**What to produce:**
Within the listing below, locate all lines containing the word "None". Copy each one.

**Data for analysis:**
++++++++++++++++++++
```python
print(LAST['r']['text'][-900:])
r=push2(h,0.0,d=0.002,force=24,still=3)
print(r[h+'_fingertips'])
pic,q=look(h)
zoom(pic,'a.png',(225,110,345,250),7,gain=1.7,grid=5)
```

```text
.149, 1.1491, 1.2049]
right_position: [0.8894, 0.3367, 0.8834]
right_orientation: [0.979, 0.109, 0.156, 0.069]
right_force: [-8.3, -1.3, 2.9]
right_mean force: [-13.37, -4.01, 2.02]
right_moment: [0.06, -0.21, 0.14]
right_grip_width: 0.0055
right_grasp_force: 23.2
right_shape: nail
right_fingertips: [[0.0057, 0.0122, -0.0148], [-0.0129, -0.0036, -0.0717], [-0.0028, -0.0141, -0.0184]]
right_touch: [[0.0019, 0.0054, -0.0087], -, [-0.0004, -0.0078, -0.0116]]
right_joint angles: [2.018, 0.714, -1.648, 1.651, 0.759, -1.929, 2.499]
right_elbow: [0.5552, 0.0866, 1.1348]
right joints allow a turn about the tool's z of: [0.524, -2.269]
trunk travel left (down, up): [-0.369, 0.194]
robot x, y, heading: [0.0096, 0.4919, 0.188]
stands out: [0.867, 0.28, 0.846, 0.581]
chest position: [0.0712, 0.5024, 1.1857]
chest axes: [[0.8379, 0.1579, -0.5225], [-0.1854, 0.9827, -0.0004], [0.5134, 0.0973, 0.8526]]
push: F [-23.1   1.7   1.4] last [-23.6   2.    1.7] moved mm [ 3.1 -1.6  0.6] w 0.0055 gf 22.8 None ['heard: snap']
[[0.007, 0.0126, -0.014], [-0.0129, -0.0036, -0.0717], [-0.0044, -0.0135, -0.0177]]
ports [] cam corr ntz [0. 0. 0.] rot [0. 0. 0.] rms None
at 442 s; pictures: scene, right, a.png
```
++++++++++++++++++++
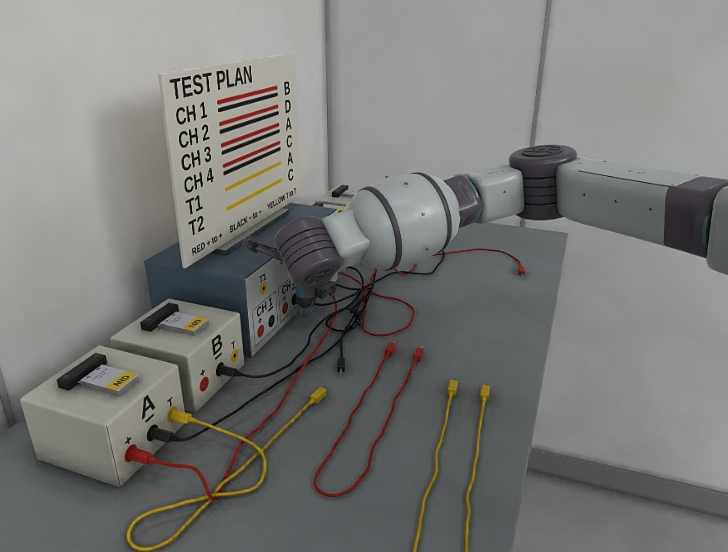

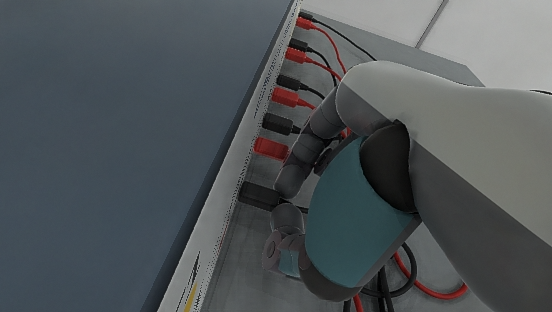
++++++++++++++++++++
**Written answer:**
push: F [-23.1   1.7   1.4] last [-23.6   2.    1.7] moved mm [ 3.1 -1.6  0.6] w 0.0055 gf 22.8 None ['heard: snap']
ports [] cam corr ntz [0. 0. 0.] rot [0. 0. 0.] rms None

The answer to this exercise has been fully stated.